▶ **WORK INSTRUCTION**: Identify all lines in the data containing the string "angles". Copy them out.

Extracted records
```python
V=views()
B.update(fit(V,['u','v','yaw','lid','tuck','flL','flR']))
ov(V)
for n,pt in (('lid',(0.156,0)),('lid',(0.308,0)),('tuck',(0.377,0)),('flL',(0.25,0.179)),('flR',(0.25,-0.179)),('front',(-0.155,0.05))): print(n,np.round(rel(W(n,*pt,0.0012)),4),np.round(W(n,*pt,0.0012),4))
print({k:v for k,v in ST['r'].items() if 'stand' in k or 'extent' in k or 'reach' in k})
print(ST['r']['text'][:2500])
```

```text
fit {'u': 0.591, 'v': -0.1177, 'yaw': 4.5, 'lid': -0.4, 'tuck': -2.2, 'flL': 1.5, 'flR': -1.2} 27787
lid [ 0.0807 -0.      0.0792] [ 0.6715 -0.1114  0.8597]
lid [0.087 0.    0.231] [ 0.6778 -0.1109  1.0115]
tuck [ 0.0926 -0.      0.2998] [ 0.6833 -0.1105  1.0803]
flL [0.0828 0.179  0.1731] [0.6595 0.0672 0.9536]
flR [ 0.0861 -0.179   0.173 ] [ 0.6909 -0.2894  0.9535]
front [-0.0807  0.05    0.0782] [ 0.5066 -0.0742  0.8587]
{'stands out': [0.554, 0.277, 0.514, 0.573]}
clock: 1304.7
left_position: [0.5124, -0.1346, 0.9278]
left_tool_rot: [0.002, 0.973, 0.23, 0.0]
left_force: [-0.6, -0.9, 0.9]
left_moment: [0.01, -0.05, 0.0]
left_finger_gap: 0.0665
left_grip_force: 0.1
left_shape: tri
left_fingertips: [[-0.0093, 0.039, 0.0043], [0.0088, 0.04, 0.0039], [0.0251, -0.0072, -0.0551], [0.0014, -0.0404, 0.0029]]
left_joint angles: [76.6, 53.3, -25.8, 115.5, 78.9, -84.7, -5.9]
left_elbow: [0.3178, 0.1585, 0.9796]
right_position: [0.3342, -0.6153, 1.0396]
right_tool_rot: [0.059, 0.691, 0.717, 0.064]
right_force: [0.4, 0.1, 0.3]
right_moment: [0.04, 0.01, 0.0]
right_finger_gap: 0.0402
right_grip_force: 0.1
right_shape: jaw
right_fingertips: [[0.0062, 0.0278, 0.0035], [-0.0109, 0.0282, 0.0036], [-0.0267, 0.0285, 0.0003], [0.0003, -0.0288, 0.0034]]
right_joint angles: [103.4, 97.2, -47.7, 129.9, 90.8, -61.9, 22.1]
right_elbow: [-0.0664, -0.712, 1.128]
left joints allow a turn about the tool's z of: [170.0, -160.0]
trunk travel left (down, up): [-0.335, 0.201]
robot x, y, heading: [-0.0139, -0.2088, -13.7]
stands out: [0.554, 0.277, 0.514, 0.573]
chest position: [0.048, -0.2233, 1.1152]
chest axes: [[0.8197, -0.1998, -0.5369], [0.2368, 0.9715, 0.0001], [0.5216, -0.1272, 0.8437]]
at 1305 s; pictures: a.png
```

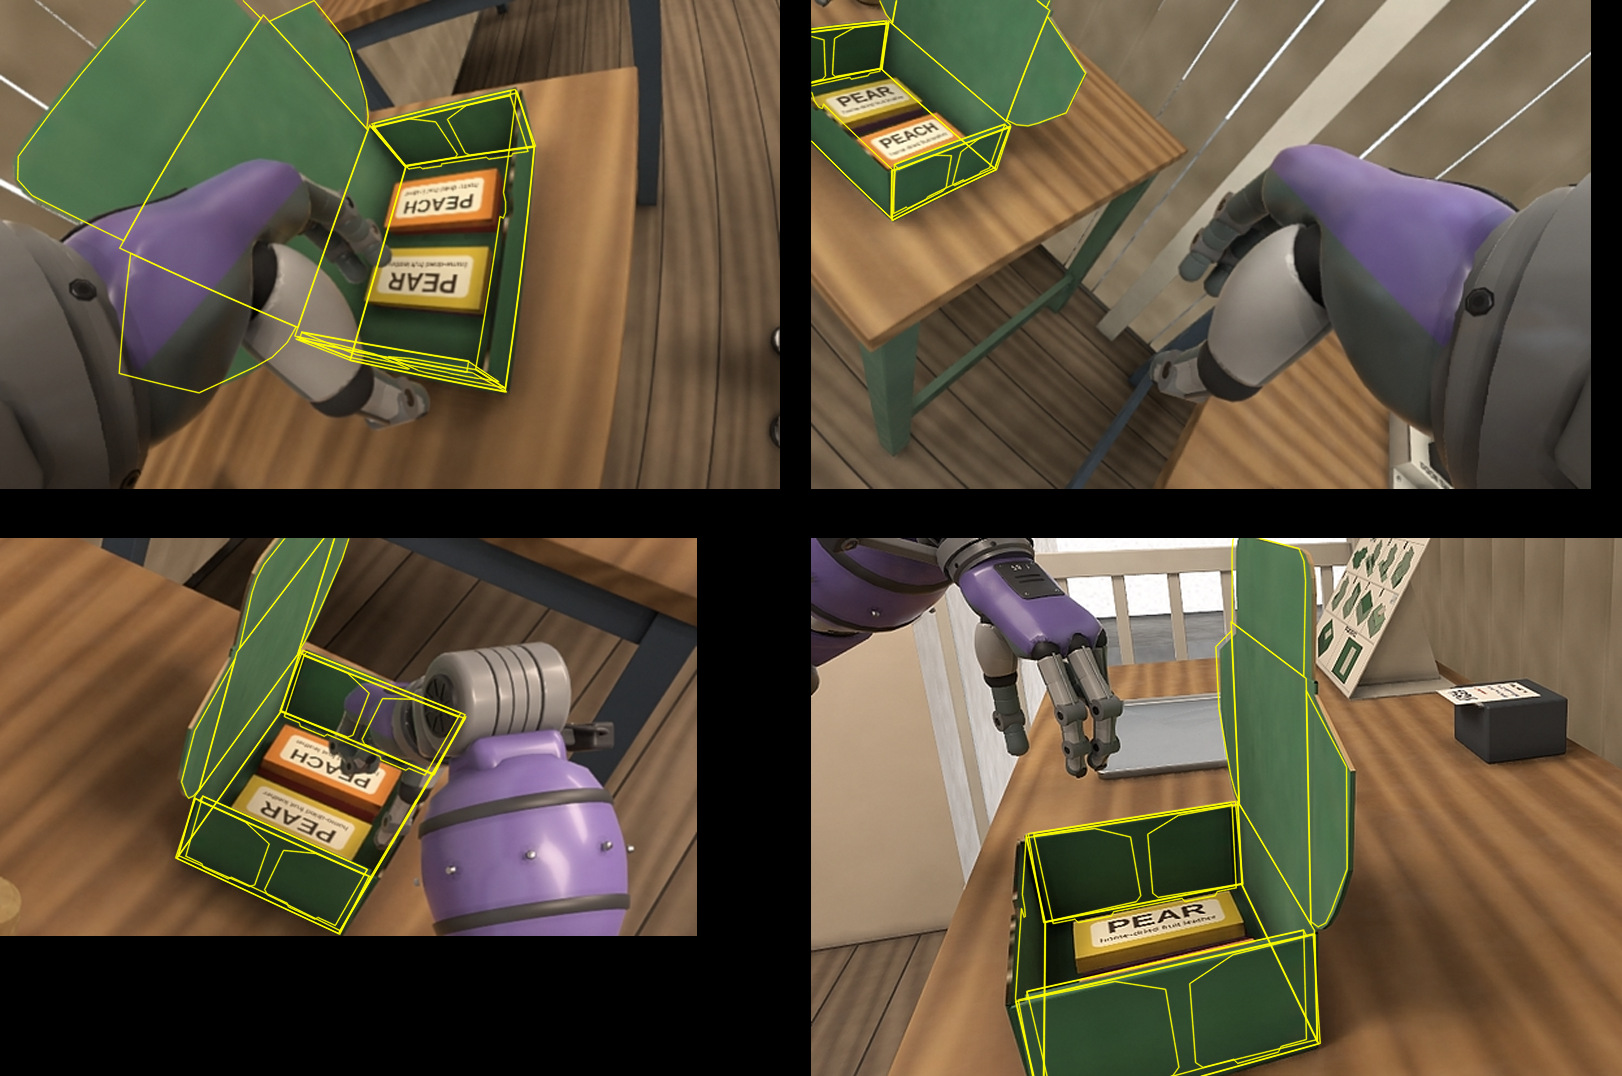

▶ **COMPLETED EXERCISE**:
left_joint angles: [76.6, 53.3, -25.8, 115.5, 78.9, -84.7, -5.9]
right_joint angles: [103.4, 97.2, -47.7, 129.9, 90.8, -61.9, 22.1]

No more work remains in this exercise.